Romanowski w Republice: duże miasta są dla PO dojnymi krowami [wideo]
- W Warszawie afera goni aferę. Włodzimierz Karpiński to już kolejny minister z rządu Donalda Tuska, który ma zarzuty i tymczasowe aresztowanie, powiedział w programie "Polska na dzień dobry" wiceminister sprawiedliwości Marcin Romanowski. "To pokazuje, jak takie duże miasta są dojnymi krowami dla Platformy Obywatelskiej", wskazał polityk Solidarnej Polski. - One służą im do budowania własnego dobrobytu. Chcieliby wrócić do złotych czasów, wyprzedawać Polskę. My jako Zjednoczona Prawica to zmieniliśmy, zaznaczył w rozmowie z Iloną Januszewską.
Przypomnijmy.

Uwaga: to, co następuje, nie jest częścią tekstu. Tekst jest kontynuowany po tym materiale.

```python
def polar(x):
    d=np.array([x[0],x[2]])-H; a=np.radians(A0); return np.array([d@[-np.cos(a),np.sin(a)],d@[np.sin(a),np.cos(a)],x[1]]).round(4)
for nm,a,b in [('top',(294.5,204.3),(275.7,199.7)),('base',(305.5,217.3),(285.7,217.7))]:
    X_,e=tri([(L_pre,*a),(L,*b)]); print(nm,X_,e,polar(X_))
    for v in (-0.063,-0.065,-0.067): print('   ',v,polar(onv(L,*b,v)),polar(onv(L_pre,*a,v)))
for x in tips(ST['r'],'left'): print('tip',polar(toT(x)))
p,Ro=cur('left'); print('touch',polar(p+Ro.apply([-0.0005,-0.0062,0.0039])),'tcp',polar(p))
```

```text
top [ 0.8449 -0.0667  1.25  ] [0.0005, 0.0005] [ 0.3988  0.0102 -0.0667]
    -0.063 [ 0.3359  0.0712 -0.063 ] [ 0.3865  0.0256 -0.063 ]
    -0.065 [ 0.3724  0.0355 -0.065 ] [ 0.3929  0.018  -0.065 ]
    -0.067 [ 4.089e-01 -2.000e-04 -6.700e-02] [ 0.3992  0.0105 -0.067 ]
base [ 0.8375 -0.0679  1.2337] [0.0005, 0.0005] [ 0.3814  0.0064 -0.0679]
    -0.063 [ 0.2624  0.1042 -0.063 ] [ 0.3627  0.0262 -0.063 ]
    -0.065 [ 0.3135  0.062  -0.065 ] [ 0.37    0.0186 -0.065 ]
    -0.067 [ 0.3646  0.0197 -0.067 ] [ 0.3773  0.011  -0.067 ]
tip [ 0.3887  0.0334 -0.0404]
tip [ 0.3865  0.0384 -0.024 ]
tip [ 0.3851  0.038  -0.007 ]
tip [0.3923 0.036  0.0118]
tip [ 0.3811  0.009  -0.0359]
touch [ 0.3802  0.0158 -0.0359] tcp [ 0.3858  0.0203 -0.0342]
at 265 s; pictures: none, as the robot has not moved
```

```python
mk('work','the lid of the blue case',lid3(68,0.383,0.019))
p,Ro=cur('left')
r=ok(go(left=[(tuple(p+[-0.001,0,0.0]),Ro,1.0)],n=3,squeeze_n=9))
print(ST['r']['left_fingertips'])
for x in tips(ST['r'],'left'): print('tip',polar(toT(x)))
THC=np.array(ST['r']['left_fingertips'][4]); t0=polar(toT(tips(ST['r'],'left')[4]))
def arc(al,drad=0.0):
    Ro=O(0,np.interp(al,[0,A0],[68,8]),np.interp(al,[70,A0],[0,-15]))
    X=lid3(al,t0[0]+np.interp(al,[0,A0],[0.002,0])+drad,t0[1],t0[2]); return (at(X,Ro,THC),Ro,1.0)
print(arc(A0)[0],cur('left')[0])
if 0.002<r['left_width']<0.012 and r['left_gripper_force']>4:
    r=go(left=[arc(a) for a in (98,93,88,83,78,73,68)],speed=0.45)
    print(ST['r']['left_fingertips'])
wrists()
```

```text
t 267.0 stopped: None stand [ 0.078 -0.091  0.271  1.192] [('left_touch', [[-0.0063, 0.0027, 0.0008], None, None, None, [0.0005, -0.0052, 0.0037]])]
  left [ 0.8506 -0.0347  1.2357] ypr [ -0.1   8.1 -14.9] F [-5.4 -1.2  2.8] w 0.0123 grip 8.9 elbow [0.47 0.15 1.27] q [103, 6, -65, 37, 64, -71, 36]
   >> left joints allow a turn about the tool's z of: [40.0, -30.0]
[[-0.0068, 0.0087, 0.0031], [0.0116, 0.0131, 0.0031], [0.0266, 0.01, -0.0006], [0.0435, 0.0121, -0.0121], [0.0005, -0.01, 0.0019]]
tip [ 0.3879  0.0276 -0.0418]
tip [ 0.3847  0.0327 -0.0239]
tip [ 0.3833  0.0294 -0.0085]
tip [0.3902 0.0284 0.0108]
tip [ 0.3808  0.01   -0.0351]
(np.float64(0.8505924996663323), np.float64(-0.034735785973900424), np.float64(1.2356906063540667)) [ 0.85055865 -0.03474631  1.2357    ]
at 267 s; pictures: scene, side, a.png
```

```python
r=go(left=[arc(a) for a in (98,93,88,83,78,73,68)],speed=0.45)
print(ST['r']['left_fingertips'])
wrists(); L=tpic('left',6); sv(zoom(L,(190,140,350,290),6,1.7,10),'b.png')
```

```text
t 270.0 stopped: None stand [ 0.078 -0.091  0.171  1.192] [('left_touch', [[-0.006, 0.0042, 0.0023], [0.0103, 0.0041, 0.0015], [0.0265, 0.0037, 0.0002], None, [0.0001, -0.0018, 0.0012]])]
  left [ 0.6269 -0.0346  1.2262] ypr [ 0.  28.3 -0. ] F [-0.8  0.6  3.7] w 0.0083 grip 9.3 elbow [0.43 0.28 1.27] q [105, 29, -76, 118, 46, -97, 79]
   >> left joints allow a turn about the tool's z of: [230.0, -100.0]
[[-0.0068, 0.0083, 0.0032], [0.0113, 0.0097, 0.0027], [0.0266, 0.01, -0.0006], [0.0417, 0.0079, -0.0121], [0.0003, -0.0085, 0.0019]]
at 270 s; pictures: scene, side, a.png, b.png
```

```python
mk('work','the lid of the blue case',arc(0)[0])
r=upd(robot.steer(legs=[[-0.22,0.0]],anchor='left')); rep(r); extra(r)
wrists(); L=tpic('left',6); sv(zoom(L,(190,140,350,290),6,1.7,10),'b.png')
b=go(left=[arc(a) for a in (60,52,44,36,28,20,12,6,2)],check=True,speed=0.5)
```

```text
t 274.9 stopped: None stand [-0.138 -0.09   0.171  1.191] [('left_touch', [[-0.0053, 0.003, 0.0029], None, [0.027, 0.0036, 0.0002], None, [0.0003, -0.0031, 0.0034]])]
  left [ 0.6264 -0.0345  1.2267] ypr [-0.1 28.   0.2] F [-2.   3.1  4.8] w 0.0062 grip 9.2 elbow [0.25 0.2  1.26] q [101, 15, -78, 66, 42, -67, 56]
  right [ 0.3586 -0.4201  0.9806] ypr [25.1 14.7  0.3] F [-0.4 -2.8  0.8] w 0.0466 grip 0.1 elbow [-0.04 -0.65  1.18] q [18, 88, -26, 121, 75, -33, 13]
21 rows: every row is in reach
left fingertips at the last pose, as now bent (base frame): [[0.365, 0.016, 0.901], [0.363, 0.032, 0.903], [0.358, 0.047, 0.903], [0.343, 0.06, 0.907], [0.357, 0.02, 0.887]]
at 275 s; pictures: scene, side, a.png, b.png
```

Dziś "Gazeta Polska" ujawniła.
Nic nie widziałem, nic nie słyszałem? Prezydent Warszawy zalicza wtopę...@GPtygodnik#włączprawdę #TVRepublika https://t.co/3uHApoTXQw
— Telewizja Republika 🇵🇱 #włączprawdę (@RepublikaTV) March 22, 2023
Rządzony przez Rafała Trzaskowskiego warszawski Ratusz zgodził się, aby Miejskie Przedsiębiorstwo Oczyszczania Miasta bez wynikających ze statutu zgód mogło do końca 2022 r. dowolnie zawierać kontrakty na zagospodarowanie odpadów do kwoty 3 mld zł.
W ocenie dziennika to jedna z największych afer korupcyjnych w III RP. "Według Śląskiego Wydziału Prokuratury Krajowej w Katowicach, w okresie kwiecień 2020 roku – grudzień 2022 roku miało dochodzić do ustawiania za łapówki przetargów na zagospodarowanie stołecznych odpadów w podległym Ratuszowi Miejskim Przedsiębiorstwie Oczyszczania (MPO). Zarzuty przyjęcia blisko 5 mln zł usłyszał Włodzimierz Karpiński, były prezes tej spółki, obecnie Sekretarz Warszawy", wskazała gazeta.
Łapówki - jak podaje redakcja - miały pochodzić od firmy FB Serwis, należącej do budowlanej grupy Budimex. Dzięki temu to przedsiębiorstwo miało zawrzeć z MPO kontrakty opiewające na 600 mln zł. "Bezpośrednio łapówki miał przekazywać Karpińskiemu Rafał Baniak, jego wieloletni kolega, były wiceminister skarbu w rządzie PO–PSL (w tym czasie na czele resortu stał właśnie Karpiński). Obydwaj przebywają w areszcie tymczasowym.
Z ustaleń Gazety Polskiej wynika, że uruchomienie korupcyjnego procederu miały ułatwić decyzje stołecznego Ratusza Rafała Trzaskowskiego. W lutym 2020 roku pełnomocnik prezydenta Warszawy wyraził zgodę, aby kierowany przez Karpińskiego zarząd MPO do końca 2022 roku nie musiał otrzymywać – wynikających ze statutu – zgód na zawieranie kontraktów na zagospodarowanie odpadów. Ich suma w latach 2019–2022 nie mogła jednak przekroczyć 1,585 mld zł. Pół roku później ta kwota została jednak zwiększona przez Ratusz do ponad 3 mld zł.